Sunday, February 20, 2005

Roundtable on AAPL

This week's Roundtable stock is AAPL. Joining me in evaluating it are Tom Ott, Kaushik Gala, Levi Bauer, Ron Sen, & Bill Cara. I try pretty hard not to look at my colleagues' evals before I write mine, because I don't want to bias myself. I have to confess this week I glanced at Levi's; frankly, after seeing it I'm tempted to write "just read Levi's write-up, I can't add anything intelligent to that"--he put together a disciplined, thorough, step by step comprehensive look at it that is just outstanding. Nevertheless, I'll try to say something semi-intelligent and vaguely appropriate.

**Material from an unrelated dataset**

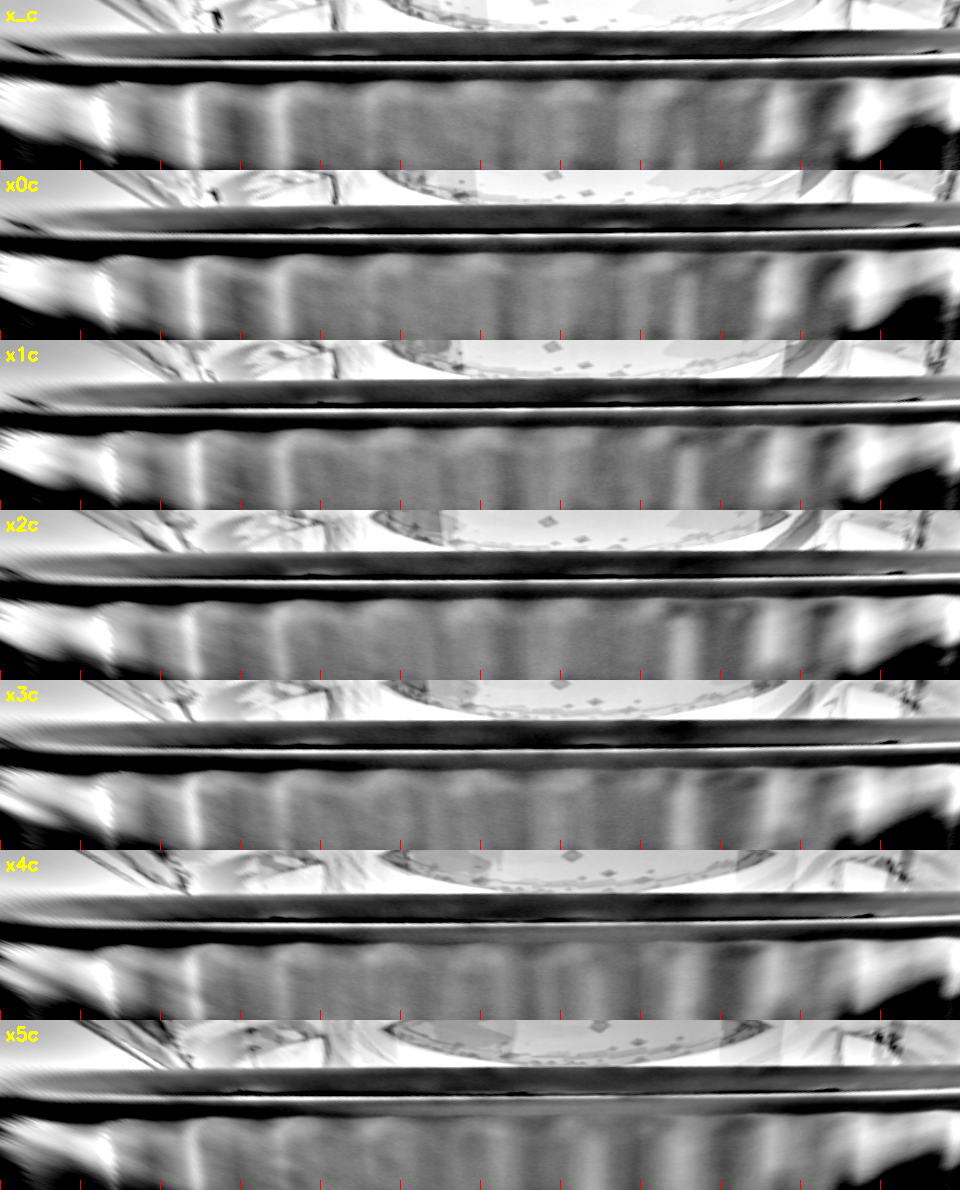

Apple to me is one of those "cult" companies and products. There are fanatics who think Apple's products are "genius", and who think Jobs is a visionary pioneer, and then there are people like me who say, "yeah, that's kinda cool, but Dell makes pretty much the same thing cheaper, and Whizbango makes something similar for a whole lot cheaper."

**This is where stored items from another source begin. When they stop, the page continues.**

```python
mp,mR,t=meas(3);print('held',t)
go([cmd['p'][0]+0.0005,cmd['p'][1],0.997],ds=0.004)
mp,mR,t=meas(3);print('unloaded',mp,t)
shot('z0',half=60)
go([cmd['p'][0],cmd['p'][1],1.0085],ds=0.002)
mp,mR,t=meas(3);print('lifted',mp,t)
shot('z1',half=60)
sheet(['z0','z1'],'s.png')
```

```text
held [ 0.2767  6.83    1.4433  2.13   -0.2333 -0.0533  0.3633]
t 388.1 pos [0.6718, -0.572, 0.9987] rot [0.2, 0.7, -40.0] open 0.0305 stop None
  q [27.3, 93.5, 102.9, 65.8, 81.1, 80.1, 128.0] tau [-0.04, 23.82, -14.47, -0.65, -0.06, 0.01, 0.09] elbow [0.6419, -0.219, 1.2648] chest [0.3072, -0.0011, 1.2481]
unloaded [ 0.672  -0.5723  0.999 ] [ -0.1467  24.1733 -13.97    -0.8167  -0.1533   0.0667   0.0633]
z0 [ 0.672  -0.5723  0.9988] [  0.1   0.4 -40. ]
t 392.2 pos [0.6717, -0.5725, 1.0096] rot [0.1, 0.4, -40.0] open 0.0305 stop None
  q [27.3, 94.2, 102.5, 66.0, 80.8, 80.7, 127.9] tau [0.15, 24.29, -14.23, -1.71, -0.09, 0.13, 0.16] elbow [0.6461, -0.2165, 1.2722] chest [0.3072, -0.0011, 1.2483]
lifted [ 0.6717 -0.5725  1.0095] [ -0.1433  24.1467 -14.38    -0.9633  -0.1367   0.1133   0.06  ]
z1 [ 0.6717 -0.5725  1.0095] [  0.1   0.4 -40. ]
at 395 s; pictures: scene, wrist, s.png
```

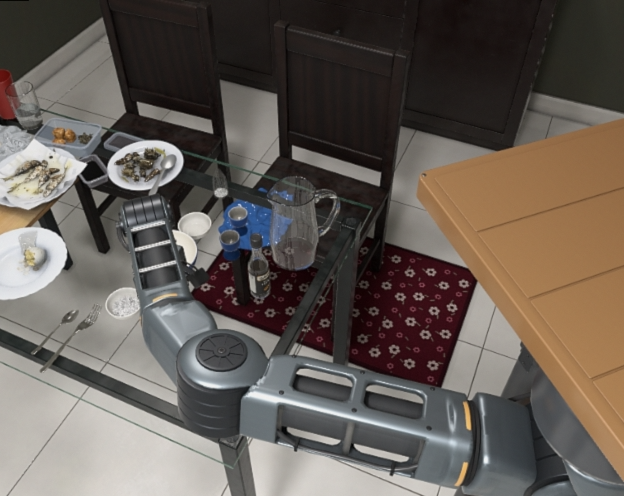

If this sounds derogatory, I apologize; I don't mean it that way--what I really mean to say is that I just don't get it, it being Apple's products or the company. To me computers become more and more of a commodity every year, and why one product or one company deserves a premium is unclear to me. However, just because I don't "get" something doesn't mean it can't work.

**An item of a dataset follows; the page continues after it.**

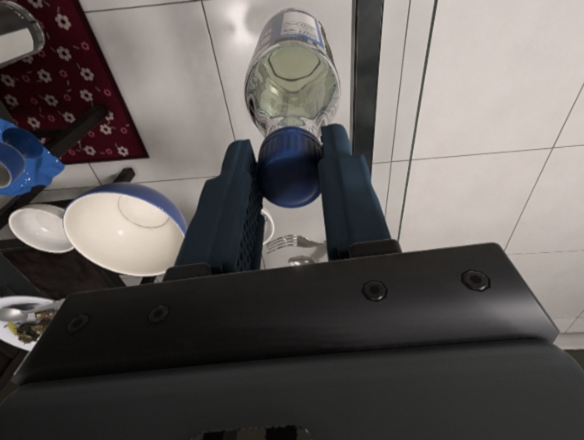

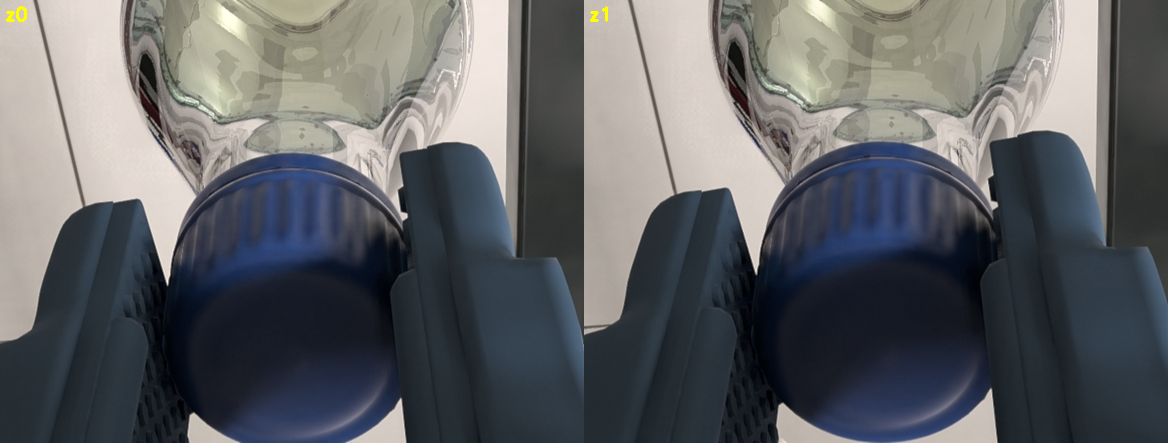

Right now it does look like Apple the stock is commanding a premium compared to other computer manufacturers. It sports a PE of 70, compared to Dell's 30, and the industry average of 24, and a PS of 3.6, compared to Dell's 2 and the industry's 1.5. Yeah, but its a fast grower right now, you say--except that its PEG ratio is 2, compared to Dell's1.1 and the industry's 1.3. Now, I know this is just a cursory look at simple numbers, but sometimes you don't have to put the fat person on a fancy scale to know that he's fat. I don't see any way to call this company a "buy" on a fundamental basis--the time to do that was late '02-early '03 when it was priced in the low teens and, as I recall, had 12 bucks per share in cash. Of course, then there were rumblings that Apple was "over" (that's always the way it is, isn't it?).
Let's look at some technicals. I think those are a pretty simple stratightforward story as well.
Here is the weekly chart for AAPL

courtesy of stockcharts.com

While it certainly has come real far real fast, I wouldn't short it--its come this far, who's to say it can't go up another 20,30,50, or even 100 points? When a stock has risen like this, I think it's a coin flip as to whether the next 20-30 points will be up or down. Thus, I have no edge in picking the direction here. I will say that a simple glance at the chart shows me support at 60, from the consolidation there, and the fibonacci retracement. If we get a pullback to about 60, and then some strength again, one could justify going long again with a stop just below 60.
The money quote: Any way you look at this one, it's expensive. If you're lucky enough to be in this one from a lot lower, two words: trailing stop. If you're not in this one, I'd stay out. I wouldn't do anything till after a significant correction.